Des collectivités dispendieuses ? "Une fable"

Et puis heureusement que les communes sont là… "pour les finances du pays", tacle David Lisnard suite à la récente mais déjà fameuse "séquence Bercy" au cours de laquelle deux ministres démissionnaires ont mis en cause les collectivités dans la "dégradation des comptes publics" (voir nos articles ci-dessous). Selon le maire de Cannes, la dette des collectivités représentait il y a trente ans "un peu plus de 9% du PIB" tandis qu'aujourd'hui "nous sommes à un peu plus de 8%". Or "pendant ce temps-là, la dette de l'État a été multipliée par 2,5", a-t-il rappelé, ajoutant : "Plus l'Etat nous prélève, plus il fait du déficit." Il estime que du côté de l'Etat, s'il y a eu amélioration à partir de 2011-2012, il y a bien "dégradation" depuis 2018-2019, soit avant même la crise Covid. Et s'agissant de la gestion économique et financière de cette crise, le président de l'AMF parle d'un "n'importe quoi qu'il en coûte", fustigeant, non pas les dispositifs d'aide de l'Etat, jugés "très bien faits", mais leur prolongation sur une durée "démesurée" après la pandémie. Et leur multiplication frisant selon lui le "clientélisme d'Etat".

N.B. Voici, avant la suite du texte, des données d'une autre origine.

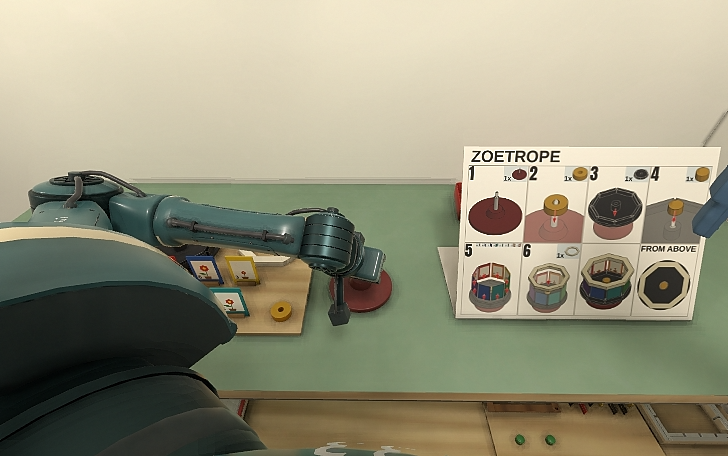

Évoquant "un étouffoir" financier pour les collectivités, André Laignel a lui aussi dénoncé "un enfumage, une fable" lorsque Bercy assure que "le principal problème financier serait les collectivités" : "On nous a parlé de 16 milliards [de dépenses des collectivités qui dégraderaient les comptes publics]. Tout le monde a demandé à ce que ce soit argumenté. Or nous n'avons eu aucune réponse". S'il reconnaît un "besoin de financement un peu supérieur" à 2023, André Laignel attribue l'évolution des dépenses des collectivités à une série de facteurs dont le poids des normes, évalué à 1,6 milliard d'euros, ou à la masse salariale (hausse du point d'indice, réforme de la catégorie C). "Là-dessus, 90% relèvent des décisions de l'État", a-t-il souligné, évoquant comme il le fait souvent "une double recentralisation, financière et administrative".

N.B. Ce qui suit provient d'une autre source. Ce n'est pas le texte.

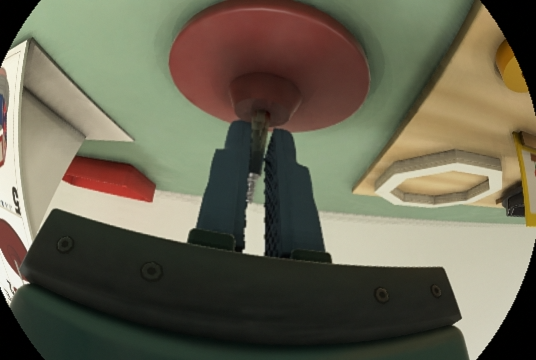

"Les communes sont attaquées. Et cela donne les résultats électoraux que nous avons pu constater. Cette rupture entre la haute administration et la réalité du monde vécu fait ce sentiment de désespérance, de déclassement", a estimé le maire socialiste d'Issoudun, assurant que l'AMF continuera de plaider pour "une nouvelle étape de la décentralisation" et espérant que le futur nouveau gouvernement saura prêter une oreille attentive à l'éternelle question des "libertés locales".